The tragedy is how quickly we’ve become acclimated to discomfort. It’s how prepared we are to lay down on our swords. It’s how recklessness becomes hypocrisy, how it becomes aggression, how it becomes hurt. We acquiesce to the idling engine. We take comfort in its sputtering and aborted churns, for this means that we can finally be done. We’ve tried our best, given our all, but the car simply will not go. And isn’t that fantastic?

It’s not the answer we wanted, no, but it’s an answer, and it’s an order: give up. Try again later.

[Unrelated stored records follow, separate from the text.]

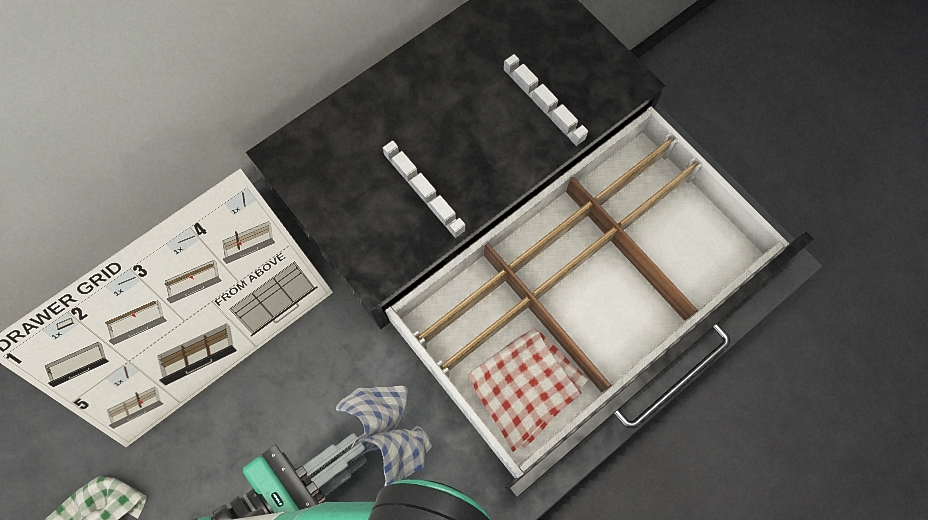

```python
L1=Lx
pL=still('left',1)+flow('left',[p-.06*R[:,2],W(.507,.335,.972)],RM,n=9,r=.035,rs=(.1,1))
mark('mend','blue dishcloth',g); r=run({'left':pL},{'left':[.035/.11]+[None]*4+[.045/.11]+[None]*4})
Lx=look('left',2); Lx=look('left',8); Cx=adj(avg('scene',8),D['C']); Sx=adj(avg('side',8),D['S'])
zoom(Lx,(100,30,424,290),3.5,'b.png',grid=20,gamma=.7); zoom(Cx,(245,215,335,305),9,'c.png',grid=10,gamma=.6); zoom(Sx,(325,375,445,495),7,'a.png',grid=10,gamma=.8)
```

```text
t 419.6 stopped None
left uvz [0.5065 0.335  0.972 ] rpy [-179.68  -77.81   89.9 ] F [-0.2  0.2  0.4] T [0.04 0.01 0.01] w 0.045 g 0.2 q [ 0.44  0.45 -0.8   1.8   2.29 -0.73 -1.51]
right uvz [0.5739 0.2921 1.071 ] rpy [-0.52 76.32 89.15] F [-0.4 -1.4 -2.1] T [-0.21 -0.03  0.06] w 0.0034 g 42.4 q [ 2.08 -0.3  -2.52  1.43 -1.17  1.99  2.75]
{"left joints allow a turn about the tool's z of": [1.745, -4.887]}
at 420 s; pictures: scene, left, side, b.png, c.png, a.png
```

But the great thing about limbo—and it really is great—is that the unknown has no rules. No expectations. The clammy hand pressed into the middle of our backs draws away, unsure which direction to push us, and so we propel ourselves. We break apart and become something new, something we’ve built ourselves, something we can be proud of. We learn new words, watch new movies, listen to new music, read new books, draw new things, make new discoveries. We learn things about ourselves that we hadn’t had the time to learn in the rigamarole of Life Outside the Home. We were too busy. It’s saccharine, painfully so. But now our car has been stalled on the side of the highway for over a year, and we’ve noticed that, past the guardrails, a field stretches out toward the horizon, and flowers creep onto the pavement, and cows mull over the land lazily, and beyond the sun, behind it, maybe, there is the secret knowledge that life has been going on all along.